Sabby Lewis papers, 1930s-2005
Scope and Contents
Materials produced and compiled by Sabby Lewis, band leader, arranger, jazz pianist, and educator, including original compositions and arrangements, audiovisual recordings, scrapbooks and photographs, audiovisual recordings, news clippings, fliers and other performance ephemera, copyright documents, contracts and other business records, correspondence, personal writings, and biographical material.
Dates
- Creation: 1930s-2000s
Creator
- Lewis, Sabby (1914-1994) (Person)
Conditions Governing Access
Collection is open for research by appointment, with the exception of one scrapbook in Series 3 due to fragility. Advance notice is required for access because materials are stored offsite.

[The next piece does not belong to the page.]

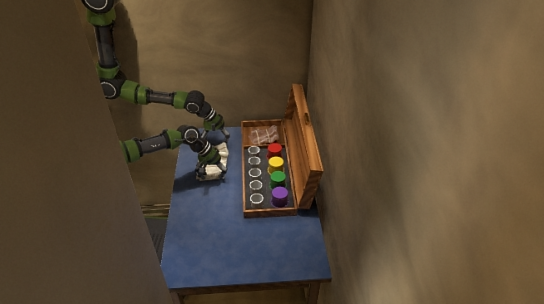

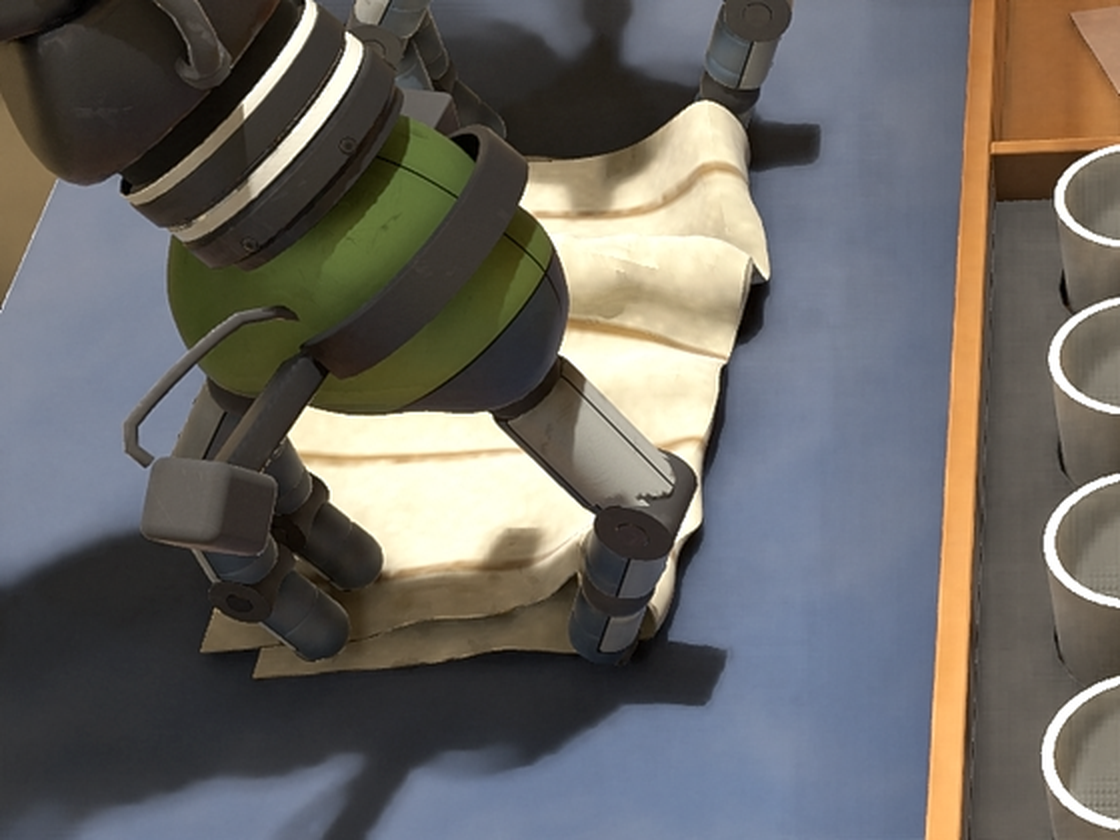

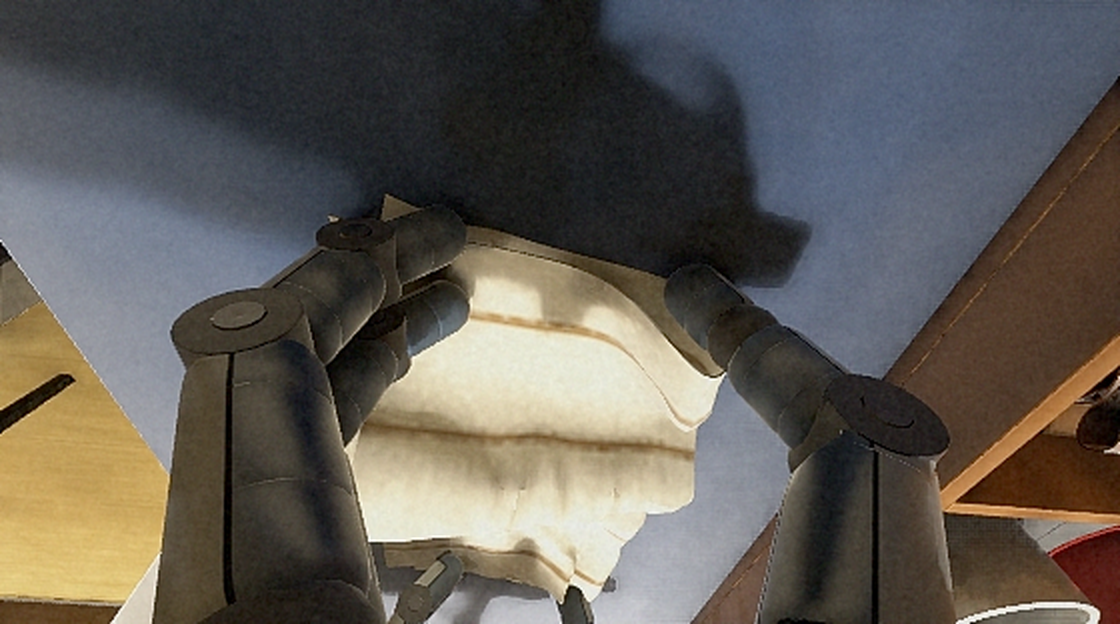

Audiovisual recordings have not been transferred. Patrons may view an item’s original container and/or carrier, but the recordings themselves are not available for playback due to preservation concerns. Patrons may request access to viewing/listening copies via onsite appointment, however recordings on obsolete formats may not be available. Contact Archives staff for further information.

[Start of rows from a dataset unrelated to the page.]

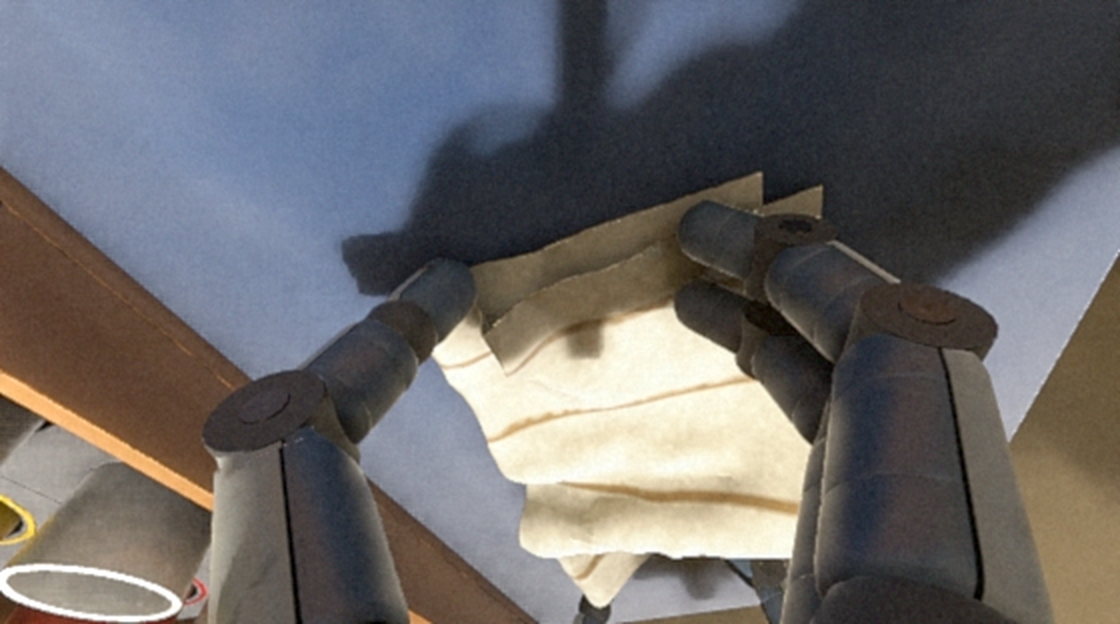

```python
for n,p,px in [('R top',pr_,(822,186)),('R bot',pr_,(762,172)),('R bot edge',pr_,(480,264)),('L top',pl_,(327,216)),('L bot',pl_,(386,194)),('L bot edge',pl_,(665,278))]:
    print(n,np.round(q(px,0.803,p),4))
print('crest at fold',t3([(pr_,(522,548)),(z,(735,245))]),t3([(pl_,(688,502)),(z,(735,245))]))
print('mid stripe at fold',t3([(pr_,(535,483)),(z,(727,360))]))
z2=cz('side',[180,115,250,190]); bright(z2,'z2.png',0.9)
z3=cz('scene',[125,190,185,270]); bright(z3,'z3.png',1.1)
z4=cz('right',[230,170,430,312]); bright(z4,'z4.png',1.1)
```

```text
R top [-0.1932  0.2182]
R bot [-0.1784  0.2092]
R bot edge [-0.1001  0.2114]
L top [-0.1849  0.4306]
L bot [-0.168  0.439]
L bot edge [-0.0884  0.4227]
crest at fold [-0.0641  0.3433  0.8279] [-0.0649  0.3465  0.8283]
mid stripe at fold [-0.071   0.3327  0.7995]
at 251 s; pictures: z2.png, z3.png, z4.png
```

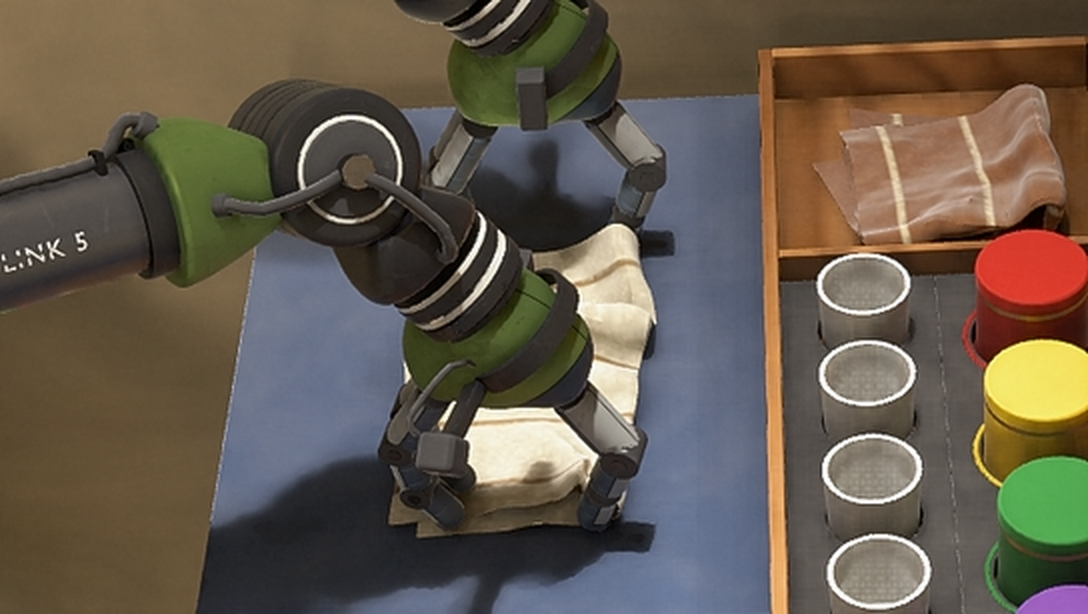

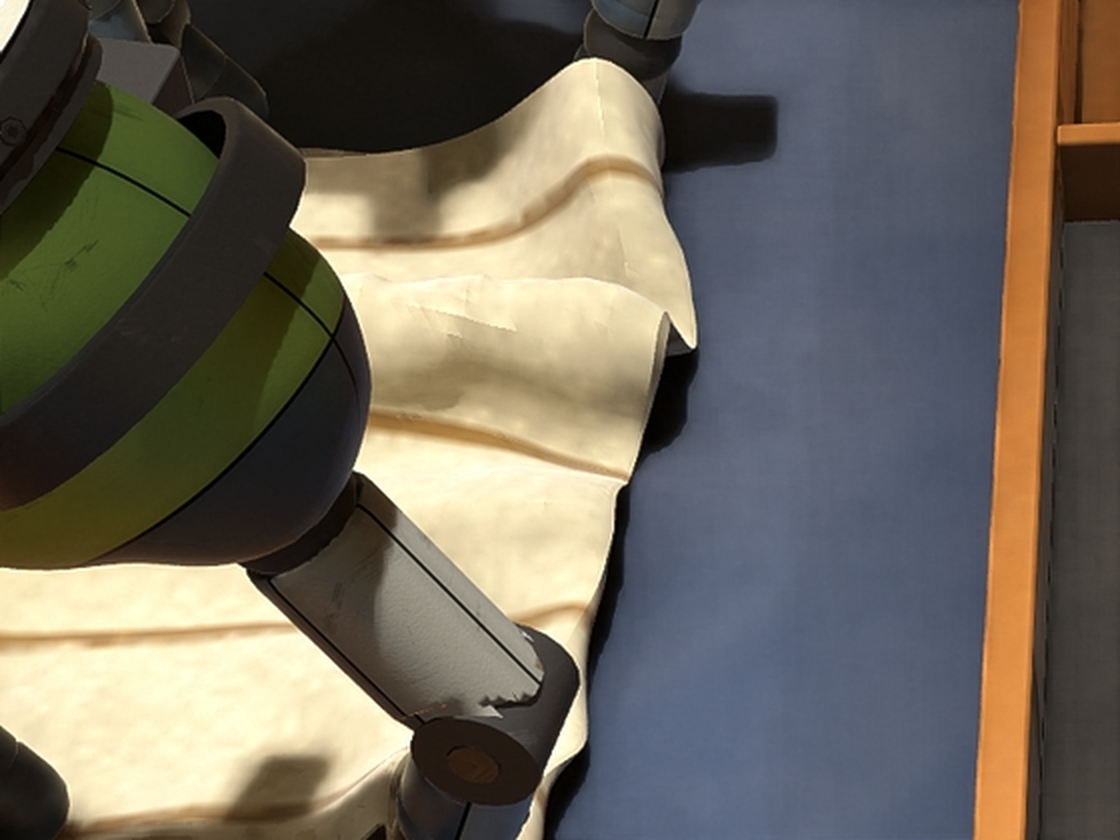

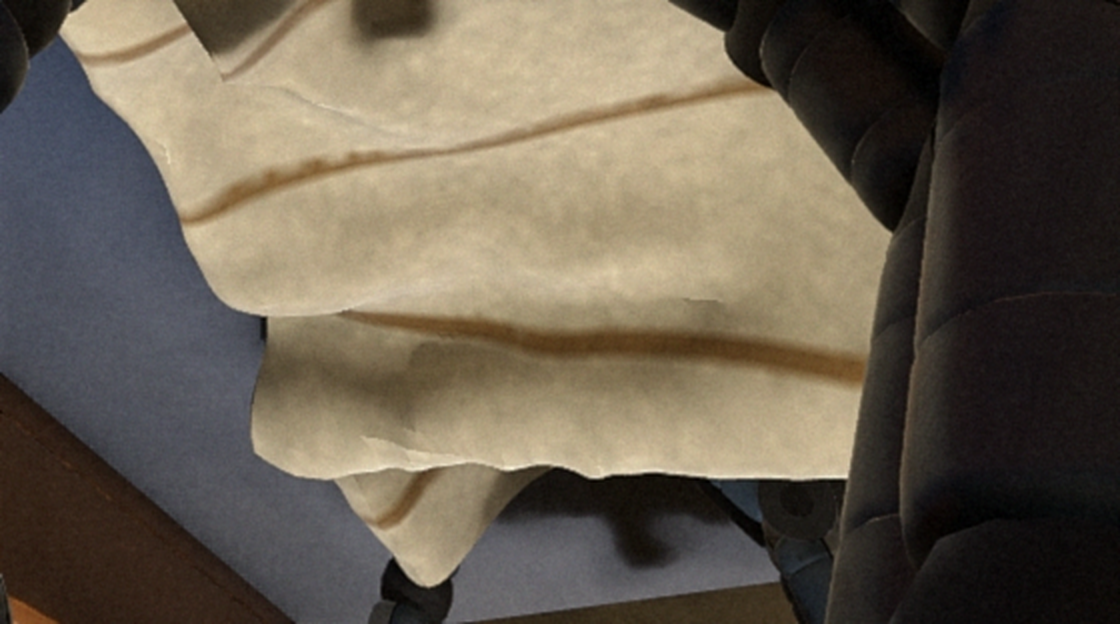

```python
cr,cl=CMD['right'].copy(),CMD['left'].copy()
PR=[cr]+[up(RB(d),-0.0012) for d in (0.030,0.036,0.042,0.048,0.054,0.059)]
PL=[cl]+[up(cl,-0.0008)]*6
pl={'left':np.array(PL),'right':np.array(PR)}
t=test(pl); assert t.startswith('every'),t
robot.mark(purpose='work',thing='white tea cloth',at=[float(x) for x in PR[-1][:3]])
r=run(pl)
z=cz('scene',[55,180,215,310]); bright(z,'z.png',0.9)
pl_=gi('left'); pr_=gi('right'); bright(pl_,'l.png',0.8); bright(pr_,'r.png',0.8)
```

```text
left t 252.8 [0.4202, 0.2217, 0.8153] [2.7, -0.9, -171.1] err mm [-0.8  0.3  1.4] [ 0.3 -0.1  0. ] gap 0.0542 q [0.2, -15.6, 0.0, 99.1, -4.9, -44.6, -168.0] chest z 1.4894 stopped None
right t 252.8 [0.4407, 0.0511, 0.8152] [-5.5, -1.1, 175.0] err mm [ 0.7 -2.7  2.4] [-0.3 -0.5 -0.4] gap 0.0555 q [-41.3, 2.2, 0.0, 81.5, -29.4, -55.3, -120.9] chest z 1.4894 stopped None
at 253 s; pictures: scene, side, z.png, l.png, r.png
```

Conditions Governing Reproduction and Use
Reproduction of materials in this collection for publication or performance beyond Berklee use requires written permission from the donor. Contact Berklee Archives for more information.

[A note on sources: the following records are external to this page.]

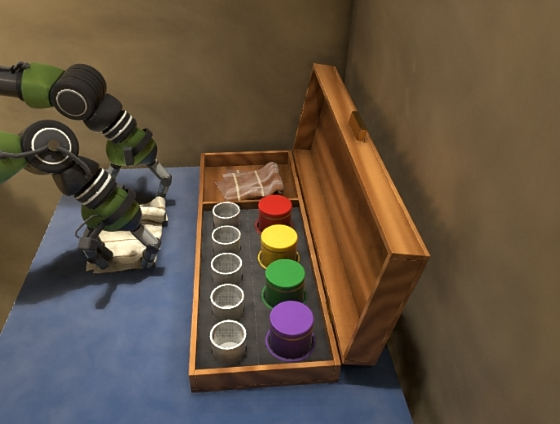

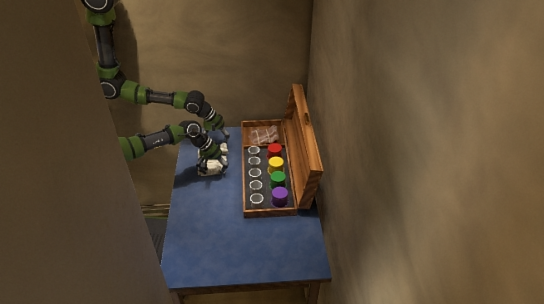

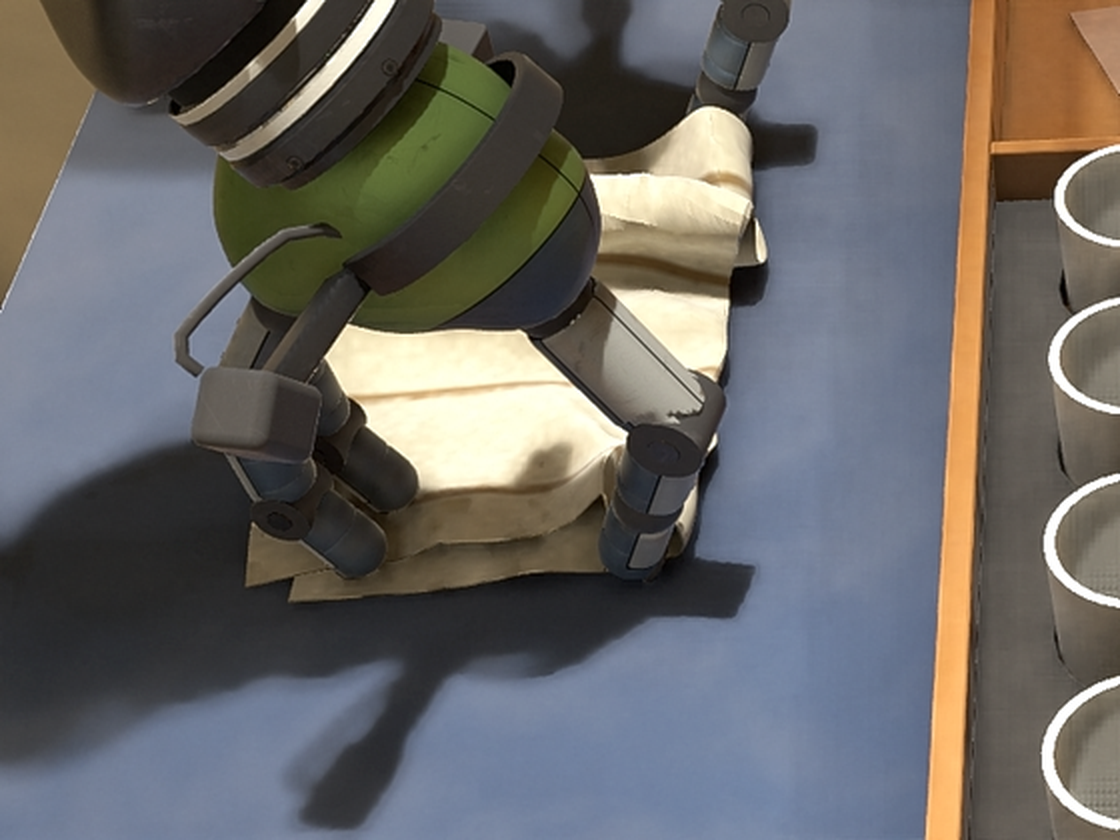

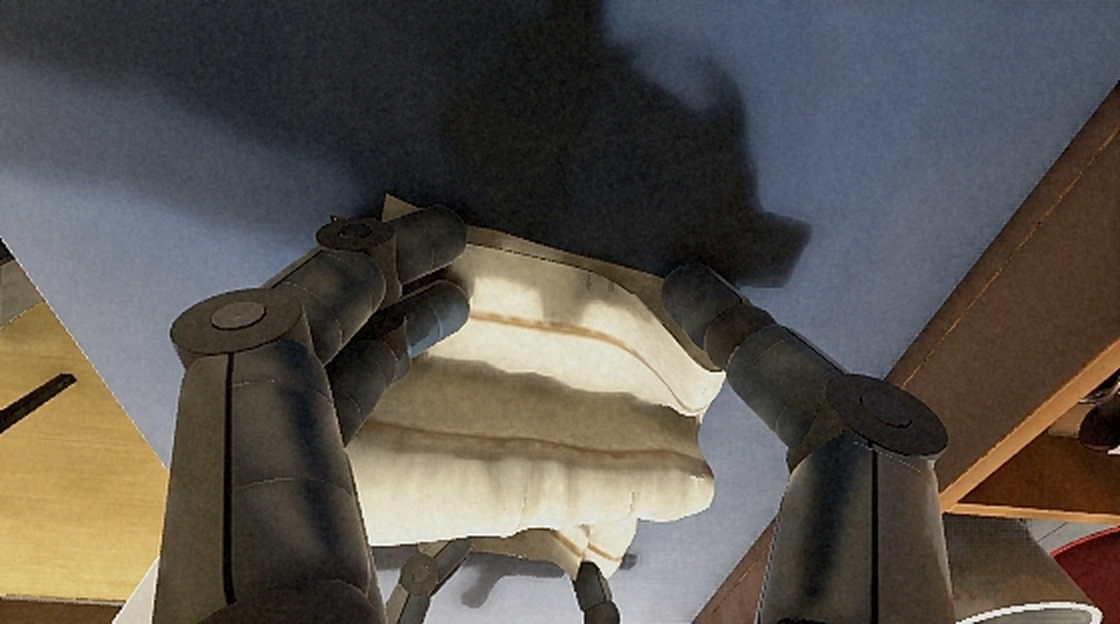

Materials from Berklee Archives are made available for use in research, teaching, and private study, pursuant to U.S. Copyright law. Permission to examine materials, or to obtain copies, does not imply the right to publish, exhibit, or broadcast them, in whole or in part. Visitors and researchers are solely responsible for determining the copyright status of any materials they may wish to use, making fair use determinations, investigating the owner(s) of the copyright and, where necessary, obtaining permission for the intended use. For additional information regarding copyright, fair use, and reproduction services, please consult our Access and Use Policies.
Biographical Note
Jazz pianist, arranger, and bandleader William Sebastian “Sabby” Lewis (1914-1994) was born in Middleburg, North Carolina, and grew up in Philadelphia, Pennsylvania. Lewis began piano lessons at age seven; as a youth, he played for rent-raising parties and in small dance groups. Lewis’s family moved to Boston in 1932 following his high school graduation; he took courses for a year at New England Conservatory but primarily focused on gigging. After a short stint with Tasker Crosson’s Ten Statesmen’s Band in 1934, Lewis organized his own seven-piece Sabby Lewis Band in 1936. Original members included Cliff Turner (alto, clarinet); Boston Conservatory alumni Clarence “Tex” Thomas (trumpet) and Jerry Heffron (tenor, clarinet); George Wellington (bass), Clarence Terry (drums), Marie Hawkins (vocals), and Lewis (piano).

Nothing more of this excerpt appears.